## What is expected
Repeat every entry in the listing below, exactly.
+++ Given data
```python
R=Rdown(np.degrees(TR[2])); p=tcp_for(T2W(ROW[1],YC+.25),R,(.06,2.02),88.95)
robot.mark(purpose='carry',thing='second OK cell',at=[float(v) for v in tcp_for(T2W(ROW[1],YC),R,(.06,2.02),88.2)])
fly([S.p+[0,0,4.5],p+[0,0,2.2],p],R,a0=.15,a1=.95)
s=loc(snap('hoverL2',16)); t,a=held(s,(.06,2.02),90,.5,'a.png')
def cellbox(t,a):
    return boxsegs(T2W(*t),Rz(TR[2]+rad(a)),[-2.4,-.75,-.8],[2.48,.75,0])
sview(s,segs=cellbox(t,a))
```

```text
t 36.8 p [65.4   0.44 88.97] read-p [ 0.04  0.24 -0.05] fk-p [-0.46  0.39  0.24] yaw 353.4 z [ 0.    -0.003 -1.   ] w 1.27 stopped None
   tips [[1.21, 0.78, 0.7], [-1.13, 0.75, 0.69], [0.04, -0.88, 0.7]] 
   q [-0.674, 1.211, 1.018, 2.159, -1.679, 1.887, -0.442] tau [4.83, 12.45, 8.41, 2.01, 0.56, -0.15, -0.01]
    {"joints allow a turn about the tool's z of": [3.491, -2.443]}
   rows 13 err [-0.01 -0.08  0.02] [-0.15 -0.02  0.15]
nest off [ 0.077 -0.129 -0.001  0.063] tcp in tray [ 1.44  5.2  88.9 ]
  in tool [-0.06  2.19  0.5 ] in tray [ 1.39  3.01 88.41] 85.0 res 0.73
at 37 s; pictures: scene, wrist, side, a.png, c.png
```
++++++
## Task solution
```python
R=Rdown(np.degrees(TR[2])); p=tcp_for(T2W(ROW[1],YC+.25),R,(.06,2.02),88.95)
robot.mark(purpose='carry',thing='second OK cell',at=[float(v) for v in tcp_for(T2W(ROW[1],YC),R,(.06,2.02),88.2)])
fly([S.p+[0,0,4.5],p+[0,0,2.2],p],R,a0=.15,a1=.95)
s=loc(snap('hoverL2',16)); t,a=held(s,(.06,2.02),90,.5,'a.png')
def cellbox(t,a):
    return boxsegs(T2W(*t),Rz(TR[2]+rad(a)),[-2.4,-.75,-.8],[2.48,.75,0])
sview(s,segs=cellbox(t,a))
```

```text
t 36.8 p [65.4   0.44 88.97] read-p [ 0.04  0.24 -0.05] fk-p [-0.46  0.39  0.24] yaw 353.4 z [ 0.    -0.003 -1.   ] w 1.27 stopped None
   tips [[1.21, 0.78, 0.7], [-1.13, 0.75, 0.69], [0.04, -0.88, 0.7]] 
   q [-0.674, 1.211, 1.018, 2.159, -1.679, 1.887, -0.442] tau [4.83, 12.45, 8.41, 2.01, 0.56, -0.15, -0.01]
    {"joints allow a turn about the tool's z of": [3.491, -2.443]}
   rows 13 err [-0.01 -0.08  0.02] [-0.15 -0.02  0.15]
nest off [ 0.077 -0.129 -0.001  0.063] tcp in tray [ 1.44  5.2  88.9 ]
  in tool [-0.06  2.19  0.5 ] in tray [ 1.39  3.01 88.41] 85.0 res 0.73
at 37 s; pictures: scene, wrist, side, a.png, c.png
```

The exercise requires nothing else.